The man at the wheel yawns. "It's probably best if no one knows who dropped you off."
They look at each other for a moment as if each is expecting a kiss. But neither will make the first move.
"This was so fucking wrong."
Jessica steps out of the car and narrows her eyes; the icy wind scrapes her face. It has snowed heavily, and the plows rumbling over at the school haven't made it to the waterfront yet. Jessica shuts the car door and sees a large contemporary house looming before her: a compact front yard, an arborvitae hedge clipped at eye level, a wrought iron gate. Two police vans are parked on the street out front, and based on the sirens howling in the distance, more are on their way.
"Hey there." A man decked out in heavyweight blue police coveralls steps out from behind one of the vans and walks up to Jessica. "Officer Koivuaho."
"Jessica Niemi." She shows her badge, but her colleagues in uniform have already recognized her. She has caught a few of the nicknames in passing. Sergeant Sweetcheeks. Lara Croft. PILF.
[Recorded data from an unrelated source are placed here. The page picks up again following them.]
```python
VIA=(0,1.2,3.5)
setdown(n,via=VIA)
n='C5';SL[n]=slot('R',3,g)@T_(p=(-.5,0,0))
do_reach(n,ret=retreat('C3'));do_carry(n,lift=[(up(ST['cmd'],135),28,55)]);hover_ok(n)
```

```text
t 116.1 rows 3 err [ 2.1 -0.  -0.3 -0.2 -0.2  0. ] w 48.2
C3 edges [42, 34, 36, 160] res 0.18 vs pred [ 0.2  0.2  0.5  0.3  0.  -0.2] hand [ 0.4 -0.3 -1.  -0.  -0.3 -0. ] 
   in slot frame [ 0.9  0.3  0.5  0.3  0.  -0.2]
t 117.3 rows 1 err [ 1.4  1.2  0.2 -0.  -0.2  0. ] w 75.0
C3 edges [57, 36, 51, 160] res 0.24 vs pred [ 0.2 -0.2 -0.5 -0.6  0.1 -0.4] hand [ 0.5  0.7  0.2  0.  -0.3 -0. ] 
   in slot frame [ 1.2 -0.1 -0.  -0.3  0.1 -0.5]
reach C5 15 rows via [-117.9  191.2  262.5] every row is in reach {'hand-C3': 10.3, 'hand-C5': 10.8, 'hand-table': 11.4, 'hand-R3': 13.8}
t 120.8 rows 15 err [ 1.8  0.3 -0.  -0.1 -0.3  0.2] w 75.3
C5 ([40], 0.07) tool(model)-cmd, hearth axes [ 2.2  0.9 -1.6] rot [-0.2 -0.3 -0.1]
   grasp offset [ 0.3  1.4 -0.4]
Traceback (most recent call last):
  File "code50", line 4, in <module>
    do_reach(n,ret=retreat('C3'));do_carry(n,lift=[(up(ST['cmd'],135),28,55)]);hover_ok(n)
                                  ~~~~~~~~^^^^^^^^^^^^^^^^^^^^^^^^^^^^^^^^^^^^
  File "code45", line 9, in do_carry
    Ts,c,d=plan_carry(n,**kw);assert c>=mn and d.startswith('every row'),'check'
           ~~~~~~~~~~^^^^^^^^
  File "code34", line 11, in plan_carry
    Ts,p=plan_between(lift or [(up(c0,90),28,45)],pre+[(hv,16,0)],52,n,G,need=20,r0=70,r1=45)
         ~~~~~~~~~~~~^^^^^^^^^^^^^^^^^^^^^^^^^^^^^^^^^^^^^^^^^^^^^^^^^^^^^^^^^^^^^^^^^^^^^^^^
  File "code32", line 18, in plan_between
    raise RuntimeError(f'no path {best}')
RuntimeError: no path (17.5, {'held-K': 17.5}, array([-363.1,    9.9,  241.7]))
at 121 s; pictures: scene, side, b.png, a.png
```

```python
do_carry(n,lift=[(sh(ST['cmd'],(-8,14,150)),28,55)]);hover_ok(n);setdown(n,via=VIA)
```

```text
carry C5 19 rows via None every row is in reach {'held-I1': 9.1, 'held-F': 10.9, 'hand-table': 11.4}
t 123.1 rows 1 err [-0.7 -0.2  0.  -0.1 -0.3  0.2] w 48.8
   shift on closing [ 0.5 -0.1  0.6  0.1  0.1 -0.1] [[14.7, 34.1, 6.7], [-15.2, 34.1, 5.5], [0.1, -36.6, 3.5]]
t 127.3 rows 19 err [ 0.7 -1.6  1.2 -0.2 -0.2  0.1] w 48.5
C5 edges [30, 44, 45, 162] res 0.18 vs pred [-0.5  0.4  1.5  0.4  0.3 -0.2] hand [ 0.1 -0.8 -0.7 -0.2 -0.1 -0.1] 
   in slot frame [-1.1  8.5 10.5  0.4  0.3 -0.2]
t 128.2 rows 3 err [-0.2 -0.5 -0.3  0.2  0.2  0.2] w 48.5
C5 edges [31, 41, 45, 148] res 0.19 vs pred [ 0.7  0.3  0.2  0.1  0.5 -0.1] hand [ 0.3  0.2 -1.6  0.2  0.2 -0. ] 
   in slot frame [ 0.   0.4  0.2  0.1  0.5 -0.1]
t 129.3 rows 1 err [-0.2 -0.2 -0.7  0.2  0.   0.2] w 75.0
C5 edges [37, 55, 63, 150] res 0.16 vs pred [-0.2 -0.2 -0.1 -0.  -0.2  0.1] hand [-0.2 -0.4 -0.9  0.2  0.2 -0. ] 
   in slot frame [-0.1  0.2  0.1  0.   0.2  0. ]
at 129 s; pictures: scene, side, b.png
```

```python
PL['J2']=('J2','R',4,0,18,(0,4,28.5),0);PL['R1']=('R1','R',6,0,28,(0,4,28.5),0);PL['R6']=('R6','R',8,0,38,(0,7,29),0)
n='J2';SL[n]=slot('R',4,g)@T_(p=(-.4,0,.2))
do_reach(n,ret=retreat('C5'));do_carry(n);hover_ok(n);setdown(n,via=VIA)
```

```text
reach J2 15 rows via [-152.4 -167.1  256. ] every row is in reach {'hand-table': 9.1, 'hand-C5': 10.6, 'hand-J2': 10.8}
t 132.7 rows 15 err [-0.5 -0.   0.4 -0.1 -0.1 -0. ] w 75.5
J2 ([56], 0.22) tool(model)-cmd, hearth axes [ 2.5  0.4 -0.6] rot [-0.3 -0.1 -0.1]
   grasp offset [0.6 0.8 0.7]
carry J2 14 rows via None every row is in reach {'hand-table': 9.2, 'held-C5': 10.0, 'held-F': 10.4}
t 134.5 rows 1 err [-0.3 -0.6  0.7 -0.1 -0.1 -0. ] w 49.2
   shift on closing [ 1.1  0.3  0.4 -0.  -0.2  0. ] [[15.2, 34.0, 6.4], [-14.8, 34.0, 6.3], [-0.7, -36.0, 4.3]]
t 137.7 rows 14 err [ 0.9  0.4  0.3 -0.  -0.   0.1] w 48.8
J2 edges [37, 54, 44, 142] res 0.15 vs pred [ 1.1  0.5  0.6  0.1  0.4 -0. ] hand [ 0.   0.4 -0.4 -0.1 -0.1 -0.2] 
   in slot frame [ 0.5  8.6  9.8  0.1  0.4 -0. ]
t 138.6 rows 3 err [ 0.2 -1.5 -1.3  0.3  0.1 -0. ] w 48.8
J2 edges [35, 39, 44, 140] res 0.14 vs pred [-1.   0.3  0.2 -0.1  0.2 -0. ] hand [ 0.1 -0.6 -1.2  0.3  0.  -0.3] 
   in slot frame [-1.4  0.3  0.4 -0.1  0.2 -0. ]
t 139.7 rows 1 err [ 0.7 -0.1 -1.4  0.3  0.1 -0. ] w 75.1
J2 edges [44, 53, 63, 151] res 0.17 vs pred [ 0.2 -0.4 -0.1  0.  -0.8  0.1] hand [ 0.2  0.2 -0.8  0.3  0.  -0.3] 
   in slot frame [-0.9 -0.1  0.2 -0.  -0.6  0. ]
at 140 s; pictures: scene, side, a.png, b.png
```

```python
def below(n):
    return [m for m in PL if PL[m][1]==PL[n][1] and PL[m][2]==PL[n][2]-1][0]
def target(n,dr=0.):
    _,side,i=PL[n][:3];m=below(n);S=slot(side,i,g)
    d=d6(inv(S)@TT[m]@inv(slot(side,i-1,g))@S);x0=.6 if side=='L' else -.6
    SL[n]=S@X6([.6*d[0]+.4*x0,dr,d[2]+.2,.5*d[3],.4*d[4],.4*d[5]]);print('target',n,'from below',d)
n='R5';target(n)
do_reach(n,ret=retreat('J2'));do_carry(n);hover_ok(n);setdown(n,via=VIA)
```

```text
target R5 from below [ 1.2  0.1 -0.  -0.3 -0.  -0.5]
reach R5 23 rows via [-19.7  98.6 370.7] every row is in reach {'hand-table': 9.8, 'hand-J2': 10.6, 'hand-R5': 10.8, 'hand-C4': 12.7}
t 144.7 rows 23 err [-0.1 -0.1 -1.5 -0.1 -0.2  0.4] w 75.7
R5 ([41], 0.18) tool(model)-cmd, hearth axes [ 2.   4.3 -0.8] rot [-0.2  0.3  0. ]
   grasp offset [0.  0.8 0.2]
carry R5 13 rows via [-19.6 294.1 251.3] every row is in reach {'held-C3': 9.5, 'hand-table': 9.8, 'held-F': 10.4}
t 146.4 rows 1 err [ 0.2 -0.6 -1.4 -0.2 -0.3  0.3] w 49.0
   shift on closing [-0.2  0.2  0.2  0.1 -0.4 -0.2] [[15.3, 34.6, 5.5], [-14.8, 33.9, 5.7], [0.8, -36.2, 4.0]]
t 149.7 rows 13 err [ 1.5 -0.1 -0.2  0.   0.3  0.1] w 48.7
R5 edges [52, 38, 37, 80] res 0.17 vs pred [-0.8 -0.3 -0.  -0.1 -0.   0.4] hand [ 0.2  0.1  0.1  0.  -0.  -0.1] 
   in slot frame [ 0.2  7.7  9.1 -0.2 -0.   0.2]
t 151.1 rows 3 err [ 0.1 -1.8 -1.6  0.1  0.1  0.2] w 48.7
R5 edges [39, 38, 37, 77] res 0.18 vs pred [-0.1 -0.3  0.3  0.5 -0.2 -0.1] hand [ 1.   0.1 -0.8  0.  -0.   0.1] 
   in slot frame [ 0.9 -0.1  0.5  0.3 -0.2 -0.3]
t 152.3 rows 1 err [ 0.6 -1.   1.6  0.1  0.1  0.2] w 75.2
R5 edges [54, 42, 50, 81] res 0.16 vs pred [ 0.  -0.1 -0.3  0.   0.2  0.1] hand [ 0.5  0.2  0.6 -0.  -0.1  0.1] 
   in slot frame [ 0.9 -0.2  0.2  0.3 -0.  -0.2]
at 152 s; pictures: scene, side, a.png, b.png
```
"What happened?" Jessica asks.
"Goddamn it. . . ." Koivuaho takes off his navy blue cap and rubs his bald head.
Jessica waits patiently for the officer to pull himself together. She glances over at the house and sees that the front door is ajar.
"We picked up the call at ten fifteen. Taskinen and I were pretty close, so we were the first patrol to show up." Koivuaho gestures for Jessica to follow him through the gate. She does, acknowledging the officers waiting near the van with a nod.